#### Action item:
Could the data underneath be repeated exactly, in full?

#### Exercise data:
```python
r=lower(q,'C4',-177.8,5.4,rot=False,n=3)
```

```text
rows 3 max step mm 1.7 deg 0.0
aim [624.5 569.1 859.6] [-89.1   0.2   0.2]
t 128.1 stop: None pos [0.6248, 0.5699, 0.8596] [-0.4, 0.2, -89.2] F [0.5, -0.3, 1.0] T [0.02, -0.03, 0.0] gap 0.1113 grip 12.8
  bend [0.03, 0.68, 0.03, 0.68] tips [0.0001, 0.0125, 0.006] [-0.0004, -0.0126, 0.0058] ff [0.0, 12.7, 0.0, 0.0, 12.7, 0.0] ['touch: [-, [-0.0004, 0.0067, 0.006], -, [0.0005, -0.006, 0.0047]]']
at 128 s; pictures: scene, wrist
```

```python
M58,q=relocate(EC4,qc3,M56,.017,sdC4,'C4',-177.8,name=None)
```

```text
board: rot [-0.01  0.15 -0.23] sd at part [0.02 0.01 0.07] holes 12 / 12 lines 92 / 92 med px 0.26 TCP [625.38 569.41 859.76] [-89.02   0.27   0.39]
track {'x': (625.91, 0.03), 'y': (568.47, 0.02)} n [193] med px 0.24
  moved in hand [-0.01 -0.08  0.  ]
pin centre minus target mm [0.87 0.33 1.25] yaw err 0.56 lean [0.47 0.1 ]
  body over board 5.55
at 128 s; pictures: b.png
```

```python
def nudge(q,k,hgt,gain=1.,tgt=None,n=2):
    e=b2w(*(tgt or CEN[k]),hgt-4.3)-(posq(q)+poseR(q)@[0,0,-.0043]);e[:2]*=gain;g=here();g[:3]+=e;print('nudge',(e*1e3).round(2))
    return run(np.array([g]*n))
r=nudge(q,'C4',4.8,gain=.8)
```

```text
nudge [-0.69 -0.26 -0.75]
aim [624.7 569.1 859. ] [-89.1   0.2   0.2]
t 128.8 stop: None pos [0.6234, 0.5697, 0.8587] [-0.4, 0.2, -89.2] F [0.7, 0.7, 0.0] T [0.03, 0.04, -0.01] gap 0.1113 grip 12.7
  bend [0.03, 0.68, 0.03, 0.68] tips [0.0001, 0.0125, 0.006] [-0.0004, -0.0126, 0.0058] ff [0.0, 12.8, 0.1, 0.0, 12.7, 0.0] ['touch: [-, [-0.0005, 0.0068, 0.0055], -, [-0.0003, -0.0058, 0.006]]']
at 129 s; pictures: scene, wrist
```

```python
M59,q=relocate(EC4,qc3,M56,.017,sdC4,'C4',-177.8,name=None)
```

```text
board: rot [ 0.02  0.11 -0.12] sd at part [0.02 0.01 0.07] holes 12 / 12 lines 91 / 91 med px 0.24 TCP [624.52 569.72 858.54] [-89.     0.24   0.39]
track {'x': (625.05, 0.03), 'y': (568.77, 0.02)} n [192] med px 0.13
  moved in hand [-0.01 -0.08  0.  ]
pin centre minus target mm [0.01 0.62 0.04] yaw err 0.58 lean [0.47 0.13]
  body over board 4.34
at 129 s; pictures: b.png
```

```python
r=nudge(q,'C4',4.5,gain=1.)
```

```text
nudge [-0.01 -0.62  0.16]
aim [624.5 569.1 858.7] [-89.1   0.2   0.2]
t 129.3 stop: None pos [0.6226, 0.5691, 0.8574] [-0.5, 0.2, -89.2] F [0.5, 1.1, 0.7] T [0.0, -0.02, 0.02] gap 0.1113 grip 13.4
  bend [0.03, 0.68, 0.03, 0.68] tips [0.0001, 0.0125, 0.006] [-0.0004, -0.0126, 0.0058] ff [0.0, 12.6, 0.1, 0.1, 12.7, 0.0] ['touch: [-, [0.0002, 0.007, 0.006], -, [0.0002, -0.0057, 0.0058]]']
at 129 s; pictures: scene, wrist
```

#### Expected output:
```python
r=lower(q,'C4',-177.8,5.4,rot=False,n=3)
```

```text
rows 3 max step mm 1.7 deg 0.0
aim [624.5 569.1 859.6] [-89.1   0.2   0.2]
t 128.1 stop: None pos [0.6248, 0.5699, 0.8596] [-0.4, 0.2, -89.2] F [0.5, -0.3, 1.0] T [0.02, -0.03, 0.0] gap 0.1113 grip 12.8
  bend [0.03, 0.68, 0.03, 0.68] tips [0.0001, 0.0125, 0.006] [-0.0004, -0.0126, 0.0058] ff [0.0, 12.7, 0.0, 0.0, 12.7, 0.0] ['touch: [-, [-0.0004, 0.0067, 0.006], -, [0.0005, -0.006, 0.0047]]']
at 128 s; pictures: scene, wrist
```

```python
M58,q=relocate(EC4,qc3,M56,.017,sdC4,'C4',-177.8,name=None)
```

```text
board: rot [-0.01  0.15 -0.23] sd at part [0.02 0.01 0.07] holes 12 / 12 lines 92 / 92 med px 0.26 TCP [625.38 569.41 859.76] [-89.02   0.27   0.39]
track {'x': (625.91, 0.03), 'y': (568.47, 0.02)} n [193] med px 0.24
  moved in hand [-0.01 -0.08  0.  ]
pin centre minus target mm [0.87 0.33 1.25] yaw err 0.56 lean [0.47 0.1 ]
  body over board 5.55
at 128 s; pictures: b.png
```

```python
def nudge(q,k,hgt,gain=1.,tgt=None,n=2):
    e=b2w(*(tgt or CEN[k]),hgt-4.3)-(posq(q)+poseR(q)@[0,0,-.0043]);e[:2]*=gain;g=here();g[:3]+=e;print('nudge',(e*1e3).round(2))
    return run(np.array([g]*n))
r=nudge(q,'C4',4.8,gain=.8)
```

```text
nudge [-0.69 -0.26 -0.75]
aim [624.7 569.1 859. ] [-89.1   0.2   0.2]
t 128.8 stop: None pos [0.6234, 0.5697, 0.8587] [-0.4, 0.2, -89.2] F [0.7, 0.7, 0.0] T [0.03, 0.04, -0.01] gap 0.1113 grip 12.7
  bend [0.03, 0.68, 0.03, 0.68] tips [0.0001, 0.0125, 0.006] [-0.0004, -0.0126, 0.0058] ff [0.0, 12.8, 0.1, 0.0, 12.7, 0.0] ['touch: [-, [-0.0005, 0.0068, 0.0055], -, [-0.0003, -0.0058, 0.006]]']
at 129 s; pictures: scene, wrist
```

```python
M59,q=relocate(EC4,qc3,M56,.017,sdC4,'C4',-177.8,name=None)
```

```text
board: rot [ 0.02  0.11 -0.12] sd at part [0.02 0.01 0.07] holes 12 / 12 lines 91 / 91 med px 0.24 TCP [624.52 569.72 858.54] [-89.     0.24   0.39]
track {'x': (625.05, 0.03), 'y': (568.77, 0.02)} n [192] med px 0.13
  moved in hand [-0.01 -0.08  0.  ]
pin centre minus target mm [0.01 0.62 0.04] yaw err 0.58 lean [0.47 0.13]
  body over board 4.34
at 129 s; pictures: b.png
```

```python
r=nudge(q,'C4',4.5,gain=1.)
```

```text
nudge [-0.01 -0.62  0.16]
aim [624.5 569.1 858.7] [-89.1   0.2   0.2]
t 129.3 stop: None pos [0.6226, 0.5691, 0.8574] [-0.5, 0.2, -89.2] F [0.5, 1.1, 0.7] T [0.0, -0.02, 0.02] gap 0.1113 grip 13.4
  bend [0.03, 0.68, 0.03, 0.68] tips [0.0001, 0.0125, 0.006] [-0.0004, -0.0126, 0.0058] ff [0.0, 12.6, 0.1, 0.1, 12.7, 0.0] ['touch: [-, [0.0002, 0.007, 0.006], -, [0.0002, -0.0057, 0.0058]]']
at 129 s; pictures: scene, wrist
```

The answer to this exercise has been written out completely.